Non seulement Pasquino parle, mais il a surtout un franc-parler qui en indispose plus d’un, surtout les papes quand ils étaient une puissance temporelle et qu’ils pressuraient le pauvre monde. Les Romains, gouailleurs et railleurs, prirent la fâcheuse habitude d’aller y placer des libelles et des poèmes satiriques vengeurs [5]. Par exemple, après l’inauguration de la fontaine des fleuves (1651), sur la Piazza Navona, par Innocent X Pamphilj (1644 / 1655), Pasquino a déclaré :
« Ce que nous voulons, ce ne sont pas des obélisques ni des fontaines ; nous voulons du pain, du pain et encore du pain » !
Stendhal rapporte que Pasquino aurait également proclamé à propos d’Innocent VIII Cybo-Tomasello (1484 /1492) :
« Cet être funeste a engendré huit garçons et autant de filles ; on peut donc l'appeler à juste titre le père de Rome » !
D’autant que Pasquino s’est installé avec sans-gêne et malice à un endroit stratégique ! Non loin d’une des places les plus prestigieuses de Rome, la piazza Navona, et une des plus animées avec l’installation du marché de la ville en 1477, mais aussi sur le chemin de la via papalis, la route qu’empruntait le cortège du pape nouvellement élu, entre le Latran et Saint-Pierre, pour prendre possession de la basilique San Giovanni in Laterano en tant qu'évêque de Rome, avec un arrêt à la Piazza Pasquino [6]
[1] École française de Rome. « Faire parler et faire taire les statues ». 2016. Communications des rencontres organisées à l’École française de Rome, le 5 juillet 2010 et les 18 et 19 mars 2011.
[2] Bernini, à qui l’on demandait qu’elle était la plus belle statue de Rome, aurait répondu « celle de Pasquino » ; ce qui faillit lui attirer des ennuis, car son interlocuteur crut qu'il se moquait de lui.
[3] Cristina Giovannini. « Pasquino e le statue parlanti ». 1997.
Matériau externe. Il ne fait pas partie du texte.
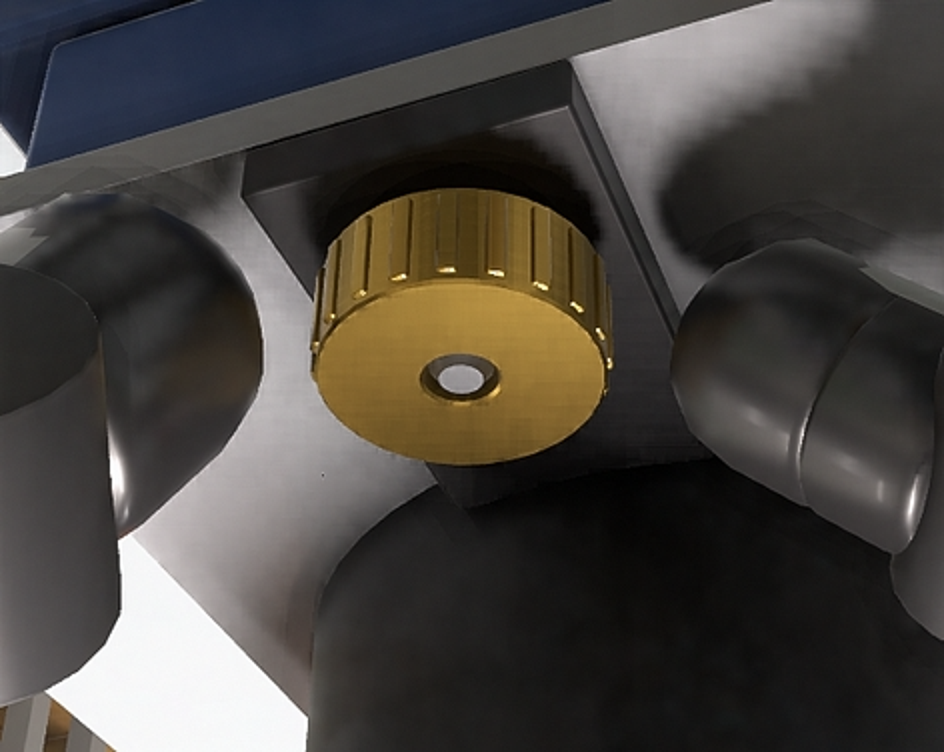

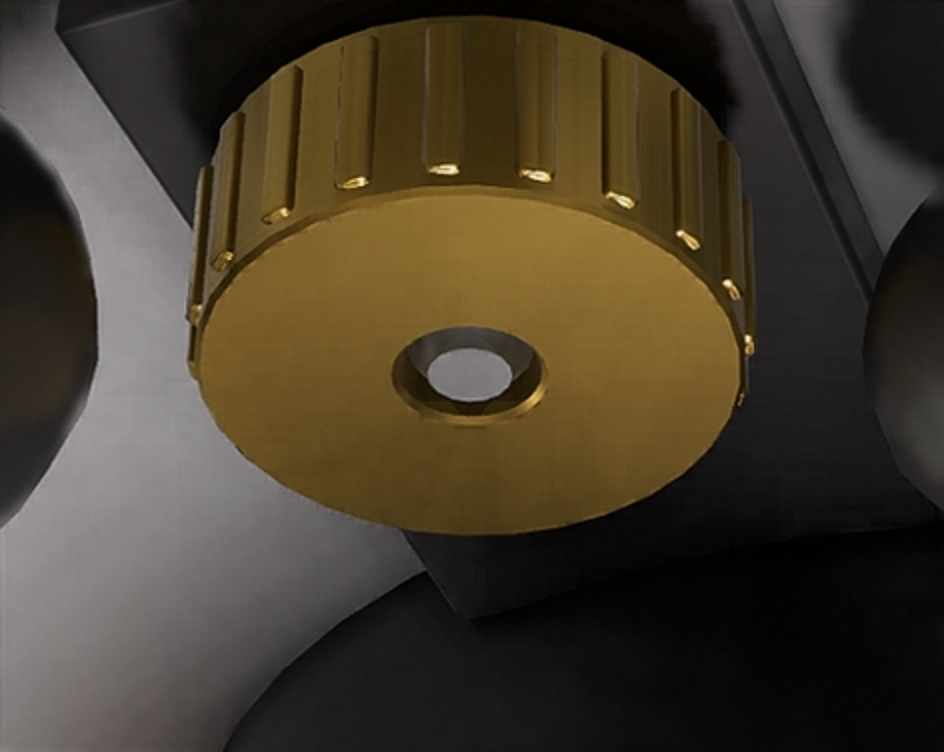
[4] Boccace. « Le Décaméron – Le plant de sauge ». 1353. Toutefois, je n'ai pass trouvé le rapport avec le conte !
[5] Mary Lafon. « Pasquino et Marforio, les bouches de marbre de Rome ». 1877.
[6] Paola Ciancio Rossetto. « Pasquino: riflessioni e acquisizioni dal restauro ». Rencontres « Faire parler et faire taire les statues ». École française de Rome. 2016.